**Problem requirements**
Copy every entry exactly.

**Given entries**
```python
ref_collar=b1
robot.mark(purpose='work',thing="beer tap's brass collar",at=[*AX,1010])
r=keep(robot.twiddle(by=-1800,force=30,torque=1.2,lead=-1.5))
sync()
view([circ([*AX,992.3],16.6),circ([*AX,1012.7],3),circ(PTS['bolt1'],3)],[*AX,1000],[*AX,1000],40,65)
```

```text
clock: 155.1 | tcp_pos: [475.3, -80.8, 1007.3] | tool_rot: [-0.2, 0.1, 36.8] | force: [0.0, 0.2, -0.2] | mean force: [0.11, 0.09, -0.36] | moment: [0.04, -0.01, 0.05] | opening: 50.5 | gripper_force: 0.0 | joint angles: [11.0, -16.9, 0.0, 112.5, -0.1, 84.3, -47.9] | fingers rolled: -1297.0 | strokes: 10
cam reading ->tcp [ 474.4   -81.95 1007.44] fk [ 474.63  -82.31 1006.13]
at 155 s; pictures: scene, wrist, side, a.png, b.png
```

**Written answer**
```python
ref_collar=b1
robot.mark(purpose='work',thing="beer tap's brass collar",at=[*AX,1010])
r=keep(robot.twiddle(by=-1800,force=30,torque=1.2,lead=-1.5))
sync()
view([circ([*AX,992.3],16.6),circ([*AX,1012.7],3),circ(PTS['bolt1'],3)],[*AX,1000],[*AX,1000],40,65)
```

```text
clock: 155.1 | tcp_pos: [475.3, -80.8, 1007.3] | tool_rot: [-0.2, 0.1, 36.8] | force: [0.0, 0.2, -0.2] | mean force: [0.11, 0.09, -0.36] | moment: [0.04, -0.01, 0.05] | opening: 50.5 | gripper_force: 0.0 | joint angles: [11.0, -16.9, 0.0, 112.5, -0.1, 84.3, -47.9] | fingers rolled: -1297.0 | strokes: 10
cam reading ->tcp [ 474.4   -81.95 1007.44] fk [ 474.63  -82.31 1006.13]
at 155 s; pictures: scene, wrist, side, a.png, b.png
```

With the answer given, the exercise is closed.